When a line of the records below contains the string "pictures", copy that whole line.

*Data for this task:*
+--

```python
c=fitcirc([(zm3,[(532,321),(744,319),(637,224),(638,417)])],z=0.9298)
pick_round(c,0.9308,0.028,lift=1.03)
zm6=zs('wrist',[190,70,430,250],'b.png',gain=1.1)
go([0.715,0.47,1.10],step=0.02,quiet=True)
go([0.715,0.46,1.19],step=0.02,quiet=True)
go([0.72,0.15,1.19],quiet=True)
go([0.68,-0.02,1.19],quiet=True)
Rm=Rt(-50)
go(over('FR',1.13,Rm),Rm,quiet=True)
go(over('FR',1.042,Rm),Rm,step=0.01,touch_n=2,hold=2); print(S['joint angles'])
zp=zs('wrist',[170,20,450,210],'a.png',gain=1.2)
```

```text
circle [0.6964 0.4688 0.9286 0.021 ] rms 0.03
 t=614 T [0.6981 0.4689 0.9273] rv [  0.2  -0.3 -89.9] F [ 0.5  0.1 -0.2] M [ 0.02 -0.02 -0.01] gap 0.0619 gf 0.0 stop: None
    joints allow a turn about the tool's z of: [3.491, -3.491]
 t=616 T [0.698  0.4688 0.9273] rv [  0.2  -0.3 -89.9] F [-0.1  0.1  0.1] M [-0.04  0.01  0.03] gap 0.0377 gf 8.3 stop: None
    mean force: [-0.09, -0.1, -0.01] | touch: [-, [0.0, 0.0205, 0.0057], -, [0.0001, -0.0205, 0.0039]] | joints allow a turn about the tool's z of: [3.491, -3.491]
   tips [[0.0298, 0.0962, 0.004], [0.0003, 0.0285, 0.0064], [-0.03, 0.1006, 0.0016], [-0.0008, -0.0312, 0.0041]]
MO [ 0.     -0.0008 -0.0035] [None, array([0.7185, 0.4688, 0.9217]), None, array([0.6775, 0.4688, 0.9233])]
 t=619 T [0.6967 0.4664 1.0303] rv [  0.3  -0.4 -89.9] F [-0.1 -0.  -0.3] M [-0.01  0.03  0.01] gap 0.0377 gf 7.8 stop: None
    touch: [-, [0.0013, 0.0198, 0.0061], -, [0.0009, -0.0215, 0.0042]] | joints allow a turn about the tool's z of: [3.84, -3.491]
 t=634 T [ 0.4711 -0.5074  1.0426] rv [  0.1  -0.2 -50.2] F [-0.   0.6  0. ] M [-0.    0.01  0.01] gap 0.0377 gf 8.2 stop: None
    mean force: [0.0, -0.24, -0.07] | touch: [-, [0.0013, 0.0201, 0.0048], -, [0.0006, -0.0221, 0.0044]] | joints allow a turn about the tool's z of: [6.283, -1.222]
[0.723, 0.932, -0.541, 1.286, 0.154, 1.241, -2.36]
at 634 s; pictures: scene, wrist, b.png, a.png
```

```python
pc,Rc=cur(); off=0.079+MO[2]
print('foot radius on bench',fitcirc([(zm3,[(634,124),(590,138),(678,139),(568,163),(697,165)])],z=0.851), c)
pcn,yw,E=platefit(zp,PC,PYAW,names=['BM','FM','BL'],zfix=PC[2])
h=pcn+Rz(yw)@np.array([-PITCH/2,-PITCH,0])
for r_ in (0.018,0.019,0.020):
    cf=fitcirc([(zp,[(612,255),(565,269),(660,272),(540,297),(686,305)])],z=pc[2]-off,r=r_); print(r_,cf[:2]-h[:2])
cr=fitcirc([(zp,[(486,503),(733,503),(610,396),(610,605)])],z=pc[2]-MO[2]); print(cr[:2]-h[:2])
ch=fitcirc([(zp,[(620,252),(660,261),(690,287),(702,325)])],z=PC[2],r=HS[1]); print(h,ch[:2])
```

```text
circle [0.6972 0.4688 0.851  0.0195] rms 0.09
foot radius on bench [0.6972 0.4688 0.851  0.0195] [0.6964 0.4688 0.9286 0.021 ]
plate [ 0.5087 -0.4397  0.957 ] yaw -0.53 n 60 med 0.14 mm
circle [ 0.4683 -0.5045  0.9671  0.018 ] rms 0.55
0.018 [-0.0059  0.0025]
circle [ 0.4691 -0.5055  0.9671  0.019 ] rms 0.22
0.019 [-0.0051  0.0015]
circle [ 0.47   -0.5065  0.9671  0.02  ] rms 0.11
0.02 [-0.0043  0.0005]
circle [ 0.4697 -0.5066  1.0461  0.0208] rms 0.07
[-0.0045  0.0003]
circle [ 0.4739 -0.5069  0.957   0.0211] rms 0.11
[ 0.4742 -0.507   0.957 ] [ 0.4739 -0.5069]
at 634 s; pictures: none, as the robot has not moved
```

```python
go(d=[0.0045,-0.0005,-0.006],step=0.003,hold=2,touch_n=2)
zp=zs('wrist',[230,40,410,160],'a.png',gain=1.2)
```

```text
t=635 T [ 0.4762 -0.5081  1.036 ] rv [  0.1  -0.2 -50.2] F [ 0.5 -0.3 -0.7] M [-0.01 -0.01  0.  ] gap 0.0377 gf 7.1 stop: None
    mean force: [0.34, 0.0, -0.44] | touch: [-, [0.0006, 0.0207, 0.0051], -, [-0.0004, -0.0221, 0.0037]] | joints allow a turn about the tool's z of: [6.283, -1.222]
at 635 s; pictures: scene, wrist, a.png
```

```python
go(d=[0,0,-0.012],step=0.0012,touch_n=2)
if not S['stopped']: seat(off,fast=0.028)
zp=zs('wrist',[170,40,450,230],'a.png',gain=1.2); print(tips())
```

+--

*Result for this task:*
at 634 s; pictures: scene, wrist, b.png, a.png
at 634 s; pictures: none, as the robot has not moved
at 635 s; pictures: scene, wrist, a.png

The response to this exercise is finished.